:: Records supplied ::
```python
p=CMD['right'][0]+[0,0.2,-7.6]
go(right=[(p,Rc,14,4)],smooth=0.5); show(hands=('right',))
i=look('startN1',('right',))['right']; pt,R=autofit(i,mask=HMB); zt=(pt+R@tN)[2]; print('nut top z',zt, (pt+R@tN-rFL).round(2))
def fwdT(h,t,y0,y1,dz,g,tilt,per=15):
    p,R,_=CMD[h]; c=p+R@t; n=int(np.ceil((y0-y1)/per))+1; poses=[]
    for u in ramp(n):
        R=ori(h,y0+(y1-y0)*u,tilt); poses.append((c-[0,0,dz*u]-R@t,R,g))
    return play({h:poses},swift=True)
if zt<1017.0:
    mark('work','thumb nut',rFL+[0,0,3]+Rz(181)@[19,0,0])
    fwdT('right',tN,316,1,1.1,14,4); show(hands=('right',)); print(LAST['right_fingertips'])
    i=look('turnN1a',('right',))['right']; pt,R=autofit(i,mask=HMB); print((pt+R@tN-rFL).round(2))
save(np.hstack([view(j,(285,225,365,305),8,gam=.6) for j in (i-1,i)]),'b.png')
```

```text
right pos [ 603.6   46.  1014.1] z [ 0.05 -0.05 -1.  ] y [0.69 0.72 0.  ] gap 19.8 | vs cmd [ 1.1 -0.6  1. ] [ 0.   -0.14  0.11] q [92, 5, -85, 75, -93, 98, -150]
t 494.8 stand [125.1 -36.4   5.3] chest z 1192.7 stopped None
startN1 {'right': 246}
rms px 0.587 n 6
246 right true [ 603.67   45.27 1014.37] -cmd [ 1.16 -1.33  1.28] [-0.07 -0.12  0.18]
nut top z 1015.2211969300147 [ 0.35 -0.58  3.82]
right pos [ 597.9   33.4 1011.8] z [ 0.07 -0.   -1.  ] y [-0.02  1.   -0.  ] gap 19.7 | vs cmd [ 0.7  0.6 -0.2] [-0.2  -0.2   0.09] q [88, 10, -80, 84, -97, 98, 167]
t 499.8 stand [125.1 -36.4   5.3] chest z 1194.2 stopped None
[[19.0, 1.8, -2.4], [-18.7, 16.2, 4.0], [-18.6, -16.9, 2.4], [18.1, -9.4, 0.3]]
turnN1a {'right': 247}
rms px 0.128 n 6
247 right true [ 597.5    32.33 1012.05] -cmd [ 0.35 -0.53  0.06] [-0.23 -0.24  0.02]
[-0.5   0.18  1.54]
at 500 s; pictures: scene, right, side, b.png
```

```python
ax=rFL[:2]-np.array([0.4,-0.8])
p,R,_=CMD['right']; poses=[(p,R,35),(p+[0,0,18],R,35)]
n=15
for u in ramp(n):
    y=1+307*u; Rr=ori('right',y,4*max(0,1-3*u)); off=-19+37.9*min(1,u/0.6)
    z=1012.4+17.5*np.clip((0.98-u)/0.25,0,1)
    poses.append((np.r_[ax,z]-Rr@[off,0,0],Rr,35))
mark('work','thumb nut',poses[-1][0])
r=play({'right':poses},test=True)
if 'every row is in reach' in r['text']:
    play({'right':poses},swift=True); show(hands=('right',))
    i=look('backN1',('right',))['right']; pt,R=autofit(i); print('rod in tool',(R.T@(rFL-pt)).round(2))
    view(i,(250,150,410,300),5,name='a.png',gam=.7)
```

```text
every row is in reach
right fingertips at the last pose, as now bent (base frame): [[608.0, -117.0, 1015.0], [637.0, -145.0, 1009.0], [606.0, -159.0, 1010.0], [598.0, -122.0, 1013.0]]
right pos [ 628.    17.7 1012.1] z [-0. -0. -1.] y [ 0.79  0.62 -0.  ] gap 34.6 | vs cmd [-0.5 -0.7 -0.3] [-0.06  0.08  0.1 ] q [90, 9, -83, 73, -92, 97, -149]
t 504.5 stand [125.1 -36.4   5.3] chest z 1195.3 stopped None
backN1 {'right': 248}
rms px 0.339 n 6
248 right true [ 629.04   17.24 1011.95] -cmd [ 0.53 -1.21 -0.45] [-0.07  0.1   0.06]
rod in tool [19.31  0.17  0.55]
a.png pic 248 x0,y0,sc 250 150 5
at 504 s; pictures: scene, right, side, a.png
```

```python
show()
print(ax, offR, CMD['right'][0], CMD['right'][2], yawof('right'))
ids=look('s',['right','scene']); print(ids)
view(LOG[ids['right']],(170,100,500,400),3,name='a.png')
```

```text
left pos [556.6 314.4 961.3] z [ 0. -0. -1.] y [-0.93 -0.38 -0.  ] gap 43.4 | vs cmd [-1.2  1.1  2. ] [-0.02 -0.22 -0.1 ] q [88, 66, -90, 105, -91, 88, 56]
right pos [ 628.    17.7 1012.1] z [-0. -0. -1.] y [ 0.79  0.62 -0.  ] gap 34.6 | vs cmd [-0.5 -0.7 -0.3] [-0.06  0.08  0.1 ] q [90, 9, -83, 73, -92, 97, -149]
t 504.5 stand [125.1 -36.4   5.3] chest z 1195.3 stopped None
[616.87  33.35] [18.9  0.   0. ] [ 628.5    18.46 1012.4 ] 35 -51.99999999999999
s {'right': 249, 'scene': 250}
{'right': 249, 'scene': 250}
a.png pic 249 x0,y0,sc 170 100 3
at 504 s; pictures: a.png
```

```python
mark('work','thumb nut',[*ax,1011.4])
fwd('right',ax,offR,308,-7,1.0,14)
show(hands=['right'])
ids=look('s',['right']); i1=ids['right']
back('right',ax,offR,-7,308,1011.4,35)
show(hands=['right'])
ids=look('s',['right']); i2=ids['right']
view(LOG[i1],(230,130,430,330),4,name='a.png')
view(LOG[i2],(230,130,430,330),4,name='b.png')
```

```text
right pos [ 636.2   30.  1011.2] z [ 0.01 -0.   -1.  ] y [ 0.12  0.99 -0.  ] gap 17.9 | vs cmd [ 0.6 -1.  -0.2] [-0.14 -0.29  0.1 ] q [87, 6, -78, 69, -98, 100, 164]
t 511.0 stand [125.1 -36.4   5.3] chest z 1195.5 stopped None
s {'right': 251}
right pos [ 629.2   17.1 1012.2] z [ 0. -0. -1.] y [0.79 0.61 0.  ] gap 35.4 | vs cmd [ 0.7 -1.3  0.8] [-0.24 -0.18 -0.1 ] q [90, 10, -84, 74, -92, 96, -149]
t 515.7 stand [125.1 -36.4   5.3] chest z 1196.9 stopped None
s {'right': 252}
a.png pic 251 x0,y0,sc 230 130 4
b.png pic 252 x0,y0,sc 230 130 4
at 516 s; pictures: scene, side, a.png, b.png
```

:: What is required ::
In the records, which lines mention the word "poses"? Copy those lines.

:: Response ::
    p,R,_=CMD[h]; c=p+R@t; n=int(np.ceil((y0-y1)/per))+1; poses=[]
        R=ori(h,y0+(y1-y0)*u,tilt); poses.append((c-[0,0,dz*u]-R@t,R,g))
    return play({h:poses},swift=True)
p,R,_=CMD['right']; poses=[(p,R,35),(p+[0,0,18],R,35)]
    poses.append((np.r_[ax,z]-Rr@[off,0,0],Rr,35))
mark('work','thumb nut',poses[-1][0])
r=play({'right':poses},test=True)
    play({'right':poses},swift=True); show(hands=('right',))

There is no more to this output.